Getting Started with NOVA
Zaoqu Liu
2026-01-26
Source:vignettes/getting_started.Rmd
getting_started.RmdIntroduction
NOVA (Network Of Versatile cell-cell communication Analysis) is a high-performance R package designed for inferring and visualizing ligand-receptor mediated cell-to-cell communication networks from single-cell and bulk transcriptomic data.
Key Features
- Comprehensive LR Database: Utilizes connectomeDB2020 with 2,293 literature-curated ligand-receptor pairs
- Specificity-weighted Scoring: Identifies biologically relevant communication signals
- Multi-species Support: 21 species via NCBI HomoloGene orthology mapping
- Seurat Integration: Native support for Seurat V4 and V5 objects
- High Performance: Vectorized operations with C++ acceleration
- Rich Visualization: Heatmaps, networks, chord diagrams, and more
Installation
# From R-universe (recommended)
install.packages("NOVA", repos = "https://zaoqu-liu.r-universe.dev")
# From GitHub
remotes::install_github("Zaoqu-Liu/NOVA")Quick Start
Simulating Example Data
For demonstration, we’ll create simulated single-cell expression data:
set.seed(42)
# Create expression matrix (genes x cells)
n_genes <- 500
n_cells <- 300
gene_names <- paste0("Gene", 1:n_genes)
cell_names <- paste0("Cell", 1:n_cells)
# Simulate sparse expression
expr <- matrix(0, nrow = n_genes, ncol = n_cells,
dimnames = list(gene_names, cell_names))
# Add expression for ~30% of entries
expressed <- sample(length(expr), size = length(expr) * 0.3)
expr[expressed] <- abs(rnorm(length(expressed), mean = 2, sd = 1))
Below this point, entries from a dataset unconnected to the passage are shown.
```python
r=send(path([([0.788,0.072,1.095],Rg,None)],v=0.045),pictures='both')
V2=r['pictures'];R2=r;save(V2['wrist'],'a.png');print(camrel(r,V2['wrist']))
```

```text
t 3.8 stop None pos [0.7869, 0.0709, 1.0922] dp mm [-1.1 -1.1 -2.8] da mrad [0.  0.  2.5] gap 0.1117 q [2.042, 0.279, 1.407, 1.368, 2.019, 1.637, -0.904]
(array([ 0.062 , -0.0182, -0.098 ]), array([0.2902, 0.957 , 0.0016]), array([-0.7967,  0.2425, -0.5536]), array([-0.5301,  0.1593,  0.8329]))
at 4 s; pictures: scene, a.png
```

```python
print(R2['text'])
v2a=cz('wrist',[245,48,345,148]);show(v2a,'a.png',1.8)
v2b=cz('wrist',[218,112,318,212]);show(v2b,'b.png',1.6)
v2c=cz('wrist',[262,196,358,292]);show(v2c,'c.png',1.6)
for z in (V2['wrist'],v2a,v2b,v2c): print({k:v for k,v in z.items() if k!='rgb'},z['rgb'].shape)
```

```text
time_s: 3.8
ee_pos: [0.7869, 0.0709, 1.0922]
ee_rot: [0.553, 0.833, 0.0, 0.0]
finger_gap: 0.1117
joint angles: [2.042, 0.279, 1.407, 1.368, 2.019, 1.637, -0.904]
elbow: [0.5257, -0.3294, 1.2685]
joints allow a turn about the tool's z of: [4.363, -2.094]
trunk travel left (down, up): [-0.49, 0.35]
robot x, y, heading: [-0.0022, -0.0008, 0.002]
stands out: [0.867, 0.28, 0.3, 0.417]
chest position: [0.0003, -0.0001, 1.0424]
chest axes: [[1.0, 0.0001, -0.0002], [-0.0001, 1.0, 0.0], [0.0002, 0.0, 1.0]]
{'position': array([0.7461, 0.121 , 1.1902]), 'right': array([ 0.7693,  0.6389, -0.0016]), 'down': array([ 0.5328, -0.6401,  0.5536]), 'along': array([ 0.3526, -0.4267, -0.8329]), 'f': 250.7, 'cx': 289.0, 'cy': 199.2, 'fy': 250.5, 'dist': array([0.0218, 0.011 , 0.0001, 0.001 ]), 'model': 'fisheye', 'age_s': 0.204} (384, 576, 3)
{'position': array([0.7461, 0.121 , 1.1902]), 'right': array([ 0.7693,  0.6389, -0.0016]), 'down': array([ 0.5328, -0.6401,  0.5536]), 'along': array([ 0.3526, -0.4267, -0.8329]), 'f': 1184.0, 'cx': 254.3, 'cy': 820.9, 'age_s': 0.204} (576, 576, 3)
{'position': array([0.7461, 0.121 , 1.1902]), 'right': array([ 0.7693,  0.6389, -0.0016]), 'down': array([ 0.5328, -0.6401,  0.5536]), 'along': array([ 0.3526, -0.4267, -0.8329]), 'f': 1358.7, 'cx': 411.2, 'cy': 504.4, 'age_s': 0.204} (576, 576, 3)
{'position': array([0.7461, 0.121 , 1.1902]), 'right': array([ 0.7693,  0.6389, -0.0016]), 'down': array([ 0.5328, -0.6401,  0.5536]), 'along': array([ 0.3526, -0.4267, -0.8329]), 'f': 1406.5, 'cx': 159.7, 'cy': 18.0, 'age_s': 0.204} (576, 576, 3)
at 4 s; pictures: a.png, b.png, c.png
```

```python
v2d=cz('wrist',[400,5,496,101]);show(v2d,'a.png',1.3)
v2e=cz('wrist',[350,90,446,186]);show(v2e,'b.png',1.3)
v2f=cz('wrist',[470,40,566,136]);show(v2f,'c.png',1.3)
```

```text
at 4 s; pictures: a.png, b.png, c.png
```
# Convert to sparse matrix for efficiency
expr <- Matrix::Matrix(expr, sparse = TRUE)
# Create cluster annotation
clusters <- sample(c("T_cells", "B_cells", "Macrophages", "Fibroblasts"),
n_cells, replace = TRUE)
names(clusters) <- cell_names
annotation <- data.frame(cell = cell_names, cluster = clusters)Loading LR Database
# Load the curated ligand-receptor database
lr_db <- GetLRDatabase("lrc2p")
head(lr_db)
#> ligand receptor
#> <char> <char>
#> 1: A2M LRP1
#> 2: AANAT MTNR1A
#> 3: AANAT MTNR1B
#> 4: ACE BDKRB2
#> 5: ADAM10 EPHA3
#> 6: ADAM11 ITGA4
cat("Total LR pairs:", nrow(lr_db), "\n")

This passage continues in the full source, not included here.